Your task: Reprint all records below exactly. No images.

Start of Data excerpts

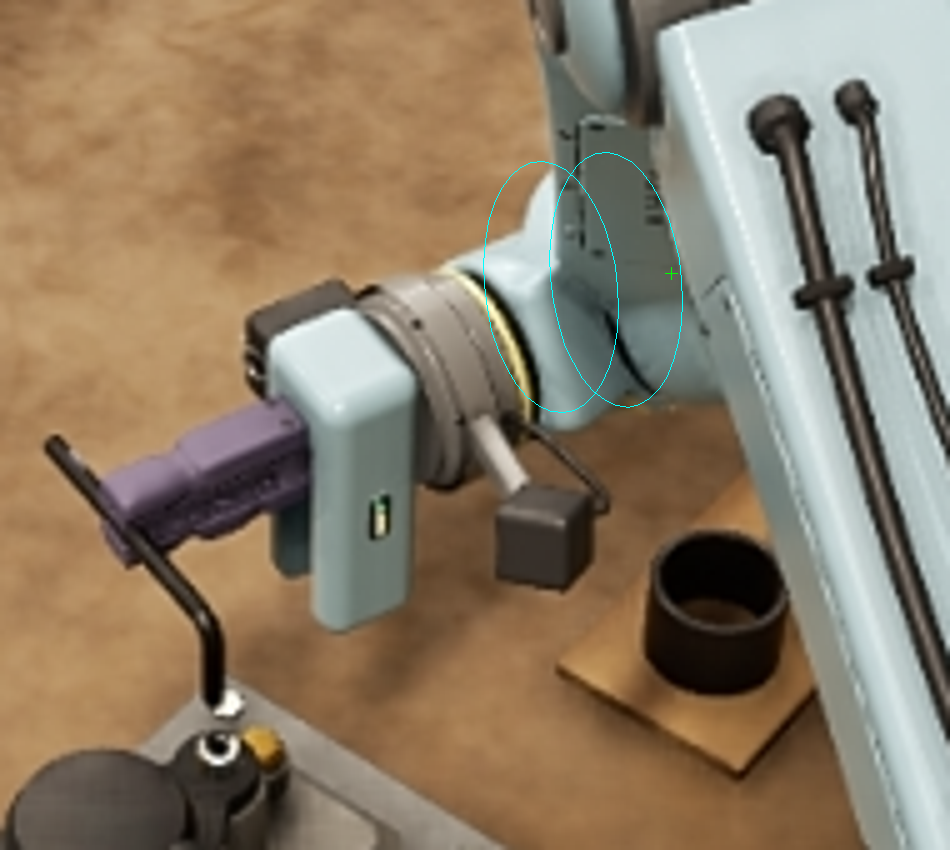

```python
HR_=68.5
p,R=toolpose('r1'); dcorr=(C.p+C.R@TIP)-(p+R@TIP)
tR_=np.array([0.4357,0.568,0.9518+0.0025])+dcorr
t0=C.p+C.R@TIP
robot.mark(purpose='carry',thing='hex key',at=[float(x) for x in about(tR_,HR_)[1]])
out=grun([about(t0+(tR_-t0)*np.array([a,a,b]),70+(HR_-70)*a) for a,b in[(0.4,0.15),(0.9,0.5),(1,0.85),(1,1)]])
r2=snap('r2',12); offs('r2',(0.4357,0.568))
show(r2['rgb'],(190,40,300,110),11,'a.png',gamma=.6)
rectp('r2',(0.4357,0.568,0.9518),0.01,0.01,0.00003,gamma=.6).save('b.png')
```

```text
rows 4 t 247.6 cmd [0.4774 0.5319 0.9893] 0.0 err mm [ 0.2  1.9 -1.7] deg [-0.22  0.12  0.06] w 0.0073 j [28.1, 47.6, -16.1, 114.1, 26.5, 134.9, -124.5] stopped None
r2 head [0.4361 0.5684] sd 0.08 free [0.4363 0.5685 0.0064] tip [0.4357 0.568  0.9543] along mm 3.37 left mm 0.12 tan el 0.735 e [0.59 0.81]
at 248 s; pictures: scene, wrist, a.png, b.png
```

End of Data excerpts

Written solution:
```python
HR_=68.5
p,R=toolpose('r1'); dcorr=(C.p+C.R@TIP)-(p+R@TIP)
tR_=np.array([0.4357,0.568,0.9518+0.0025])+dcorr
t0=C.p+C.R@TIP
robot.mark(purpose='carry',thing='hex key',at=[float(x) for x in about(tR_,HR_)[1]])
out=grun([about(t0+(tR_-t0)*np.array([a,a,b]),70+(HR_-70)*a) for a,b in[(0.4,0.15),(0.9,0.5),(1,0.85),(1,1)]])
r2=snap('r2',12); offs('r2',(0.4357,0.568))
show(r2['rgb'],(190,40,300,110),11,'a.png',gamma=.6)
rectp('r2',(0.4357,0.568,0.9518),0.01,0.01,0.00003,gamma=.6).save('b.png')
```

```text
rows 4 t 247.6 cmd [0.4774 0.5319 0.9893] 0.0 err mm [ 0.2  1.9 -1.7] deg [-0.22  0.12  0.06] w 0.0073 j [28.1, 47.6, -16.1, 114.1, 26.5, 134.9, -124.5] stopped None
r2 head [0.4361 0.5684] sd 0.08 free [0.4363 0.5685 0.0064] tip [0.4357 0.568  0.9543] along mm 3.37 left mm 0.12 tan el 0.735 e [0.59 0.81]
at 248 s; pictures: scene, wrist, a.png, b.png
```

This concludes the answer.